Louis Cheek

No. 77, 72, 75, 78
- Position: Offensive tackle

Personal information
- Born: October 6, 1964 (age 61) Galveston, Texas, U.S.
- Listed height: 6 ft 6 in (1.98 m)
- Listed weight: 295 lb (134 kg)

Career information
- High school: Fairfield (TX)
- College: Texas A&M
- NFL draft: 1988 (8th round, 220th overall pick)

Career history
- Miami Dolphins (1988–1989); Dallas Cowboys (1990); Philadelphia Eagles (1990); Green Bay Packers (1991);

Awards and highlights
- Third-team All-American (1987); 2× First-team All-SWC (1986, 1987);

Career NFL statistics
- Games played: 45
- Games started: 11
- Stats at Pro Football Reference

= Louis Cheek =

American football player (born 1964)

Louis Ray Cheek, Jr. (born October 6, 1964) is an American former professional football player who was an offensive tackle in the National Football League (NFL) for the Miami Dolphins, Dallas Cowboys, Philadelphia Eagles, and Green Bay Packers. He played college football for the Texas A&M Aggies and was selected by the Dolphins in the eighth round of the 1988 NFL draft.

==Early life==
Cheek attended Fairfield High School. He lettered in football and track. He competed in rodeos until his sophomore season.
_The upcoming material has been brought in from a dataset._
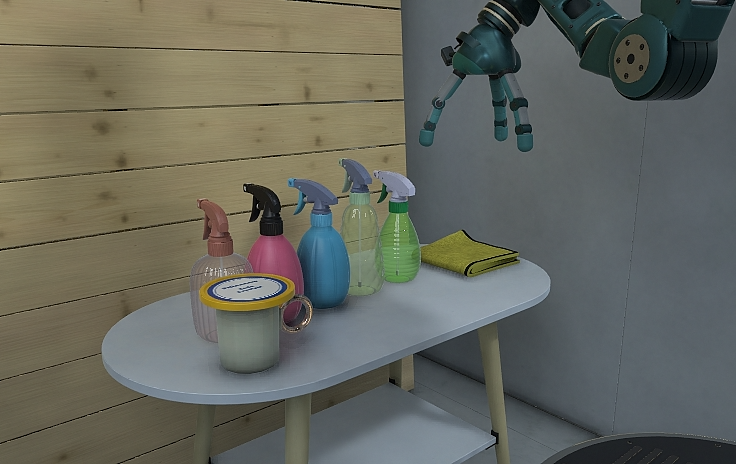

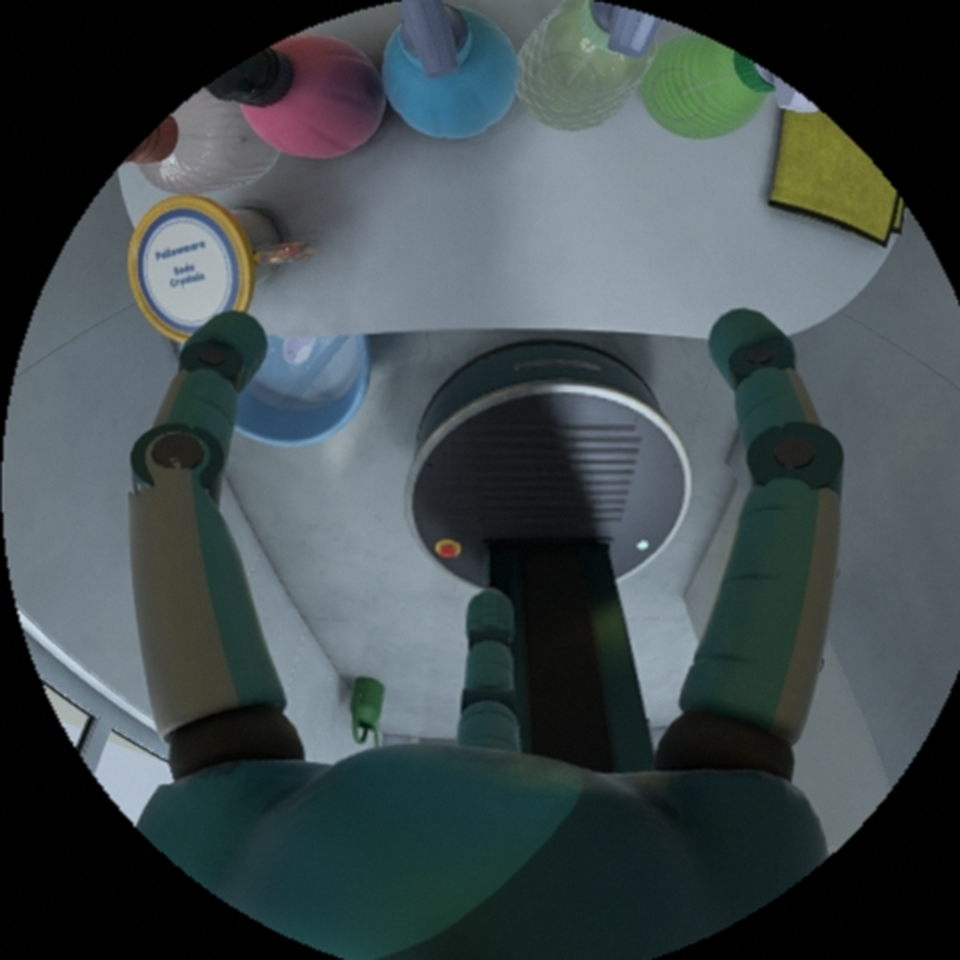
He accepted a football scholarship from Texas A&M University. He became a four-year starter at left tackle, while helping the team win three Southwest Conference championships (1985-1987).

==Professional career==
===Miami Dolphins===
Cheek was selected by the Miami Dolphins in the 8th round (220th overall) of the 1988 NFL draft. As a rookie, he appeared in 15 games as a backup left tackle.

In 1989, he appeared in 13 games with one start at right tackle in place of an injured Jon Giesler. In his only start, he faced future pro football hall of famer Bruce Smith and held him sackless.

===Dallas Cowboys===
On March 29, 1990, the Dallas Cowboys signed Cheek as a Plan B free agent. He appeared in 4 games as a backup offensive tackle. He was released on December 10.

===Philadelphia Eagles===
On December 12, 1990, he was claimed off waivers by the Philadelphia Eagles. He appeared in one game with one start.

===Green Bay Packers===
On March 29, 1991, he was signed as free agent by the Green Bay Packers. August 28, he was placed on the injured reserve list. On September 24, he was activated from the injured reserve list. He appeared in 12 games with 9 starts at left tackle. On August 31, 1992, he was released.